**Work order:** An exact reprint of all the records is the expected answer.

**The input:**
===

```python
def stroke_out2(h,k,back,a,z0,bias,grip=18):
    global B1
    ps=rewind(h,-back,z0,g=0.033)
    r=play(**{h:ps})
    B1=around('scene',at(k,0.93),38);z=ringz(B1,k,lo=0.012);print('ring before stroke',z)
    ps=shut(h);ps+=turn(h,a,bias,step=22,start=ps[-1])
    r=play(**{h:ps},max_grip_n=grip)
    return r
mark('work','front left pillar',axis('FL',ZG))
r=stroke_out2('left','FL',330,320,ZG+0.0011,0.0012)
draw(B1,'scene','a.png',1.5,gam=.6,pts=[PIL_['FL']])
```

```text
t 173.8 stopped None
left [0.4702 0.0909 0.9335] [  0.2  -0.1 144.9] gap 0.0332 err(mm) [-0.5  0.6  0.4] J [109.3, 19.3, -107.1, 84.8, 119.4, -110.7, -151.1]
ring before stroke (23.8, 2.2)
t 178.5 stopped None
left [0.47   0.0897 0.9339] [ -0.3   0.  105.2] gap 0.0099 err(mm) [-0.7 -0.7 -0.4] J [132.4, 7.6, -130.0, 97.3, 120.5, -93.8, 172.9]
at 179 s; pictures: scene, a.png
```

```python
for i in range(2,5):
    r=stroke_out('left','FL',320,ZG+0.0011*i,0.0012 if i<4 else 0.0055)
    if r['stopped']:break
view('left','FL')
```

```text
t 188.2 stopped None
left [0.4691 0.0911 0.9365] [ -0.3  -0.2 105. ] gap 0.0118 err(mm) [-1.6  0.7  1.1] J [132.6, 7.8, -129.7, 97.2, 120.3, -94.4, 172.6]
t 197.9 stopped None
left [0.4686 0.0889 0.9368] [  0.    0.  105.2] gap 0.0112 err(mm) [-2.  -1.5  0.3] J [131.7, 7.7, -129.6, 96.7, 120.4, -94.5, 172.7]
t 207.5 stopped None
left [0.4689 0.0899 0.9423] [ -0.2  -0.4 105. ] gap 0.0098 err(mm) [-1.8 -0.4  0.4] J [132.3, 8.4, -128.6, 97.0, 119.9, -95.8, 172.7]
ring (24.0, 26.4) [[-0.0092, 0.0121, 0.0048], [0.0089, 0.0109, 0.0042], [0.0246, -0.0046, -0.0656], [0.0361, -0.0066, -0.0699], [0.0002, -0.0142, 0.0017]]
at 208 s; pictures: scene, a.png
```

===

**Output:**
```python
def stroke_out2(h,k,back,a,z0,bias,grip=18):
    global B1
    ps=rewind(h,-back,z0,g=0.033)
    r=play(**{h:ps})
    B1=around('scene',at(k,0.93),38);z=ringz(B1,k,lo=0.012);print('ring before stroke',z)
    ps=shut(h);ps+=turn(h,a,bias,step=22,start=ps[-1])
    r=play(**{h:ps},max_grip_n=grip)
    return r
mark('work','front left pillar',axis('FL',ZG))
r=stroke_out2('left','FL',330,320,ZG+0.0011,0.0012)
draw(B1,'scene','a.png',1.5,gam=.6,pts=[PIL_['FL']])
```

```text
t 173.8 stopped None
left [0.4702 0.0909 0.9335] [  0.2  -0.1 144.9] gap 0.0332 err(mm) [-0.5  0.6  0.4] J [109.3, 19.3, -107.1, 84.8, 119.4, -110.7, -151.1]
ring before stroke (23.8, 2.2)
t 178.5 stopped None
left [0.47   0.0897 0.9339] [ -0.3   0.  105.2] gap 0.0099 err(mm) [-0.7 -0.7 -0.4] J [132.4, 7.6, -130.0, 97.3, 120.5, -93.8, 172.9]
at 179 s; pictures: scene, a.png
```

```python
for i in range(2,5):
    r=stroke_out('left','FL',320,ZG+0.0011*i,0.0012 if i<4 else 0.0055)
    if r['stopped']:break
view('left','FL')
```

```text
t 188.2 stopped None
left [0.4691 0.0911 0.9365] [ -0.3  -0.2 105. ] gap 0.0118 err(mm) [-1.6  0.7  1.1] J [132.6, 7.8, -129.7, 97.2, 120.3, -94.4, 172.6]
t 197.9 stopped None
left [0.4686 0.0889 0.9368] [  0.    0.  105.2] gap 0.0112 err(mm) [-2.  -1.5  0.3] J [131.7, 7.7, -129.6, 96.7, 120.4, -94.5, 172.7]
t 207.5 stopped None
left [0.4689 0.0899 0.9423] [ -0.2  -0.4 105. ] gap 0.0098 err(mm) [-1.8 -0.4  0.4] J [132.3, 8.4, -128.6, 97.0, 119.9, -95.8, 172.7]
ring (24.0, 26.4) [[-0.0092, 0.0121, 0.0048], [0.0089, 0.0109, 0.0042], [0.0246, -0.0046, -0.0656], [0.0361, -0.0066, -0.0699], [0.0002, -0.0142, 0.0017]]
at 208 s; pictures: scene, a.png
```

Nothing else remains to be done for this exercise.